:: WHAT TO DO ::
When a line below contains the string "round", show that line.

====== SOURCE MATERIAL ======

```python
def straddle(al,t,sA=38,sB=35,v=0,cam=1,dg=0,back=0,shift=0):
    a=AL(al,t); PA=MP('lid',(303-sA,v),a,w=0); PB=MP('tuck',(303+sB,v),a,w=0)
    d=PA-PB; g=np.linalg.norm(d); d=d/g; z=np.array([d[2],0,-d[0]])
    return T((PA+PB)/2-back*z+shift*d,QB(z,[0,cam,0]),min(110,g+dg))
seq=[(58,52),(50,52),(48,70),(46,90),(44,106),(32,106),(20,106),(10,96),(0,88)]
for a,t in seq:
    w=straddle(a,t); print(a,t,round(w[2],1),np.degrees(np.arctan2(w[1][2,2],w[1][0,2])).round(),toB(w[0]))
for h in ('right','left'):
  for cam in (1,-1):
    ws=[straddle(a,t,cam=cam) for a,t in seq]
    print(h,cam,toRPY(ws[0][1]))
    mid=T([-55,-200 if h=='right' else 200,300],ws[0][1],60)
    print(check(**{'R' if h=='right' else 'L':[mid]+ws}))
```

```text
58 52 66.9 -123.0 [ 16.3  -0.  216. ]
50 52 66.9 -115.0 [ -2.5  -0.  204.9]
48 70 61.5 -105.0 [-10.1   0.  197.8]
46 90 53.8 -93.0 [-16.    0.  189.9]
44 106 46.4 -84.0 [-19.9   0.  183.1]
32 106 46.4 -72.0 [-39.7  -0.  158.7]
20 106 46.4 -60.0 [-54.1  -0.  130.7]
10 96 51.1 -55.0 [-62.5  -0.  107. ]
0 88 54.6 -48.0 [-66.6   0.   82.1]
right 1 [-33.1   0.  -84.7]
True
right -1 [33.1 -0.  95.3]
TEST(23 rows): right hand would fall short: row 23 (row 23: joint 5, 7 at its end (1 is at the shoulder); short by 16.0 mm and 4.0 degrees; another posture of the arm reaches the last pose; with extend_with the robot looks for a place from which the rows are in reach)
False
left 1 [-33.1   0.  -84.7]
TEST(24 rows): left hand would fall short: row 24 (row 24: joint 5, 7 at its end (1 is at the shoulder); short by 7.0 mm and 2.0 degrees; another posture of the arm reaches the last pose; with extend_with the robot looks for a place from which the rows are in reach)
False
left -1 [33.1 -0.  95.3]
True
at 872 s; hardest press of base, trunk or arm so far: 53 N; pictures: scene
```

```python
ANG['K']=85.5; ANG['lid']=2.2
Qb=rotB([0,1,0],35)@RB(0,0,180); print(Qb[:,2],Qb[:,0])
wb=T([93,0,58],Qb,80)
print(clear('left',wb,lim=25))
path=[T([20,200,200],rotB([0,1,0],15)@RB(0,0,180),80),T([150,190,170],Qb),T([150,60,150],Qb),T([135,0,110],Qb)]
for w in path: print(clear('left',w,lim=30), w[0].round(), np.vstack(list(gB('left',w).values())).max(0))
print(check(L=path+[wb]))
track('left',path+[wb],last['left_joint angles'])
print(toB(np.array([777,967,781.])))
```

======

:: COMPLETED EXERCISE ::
    w=straddle(a,t); print(a,t,round(w[2],1),np.degrees(np.arctan2(w[1][2,2],w[1][0,2])).round(),toB(w[0]))
for w in path: print(clear('left',w,lim=30), w[0].round(), np.vstack(list(gB('left',w).values())).max(0))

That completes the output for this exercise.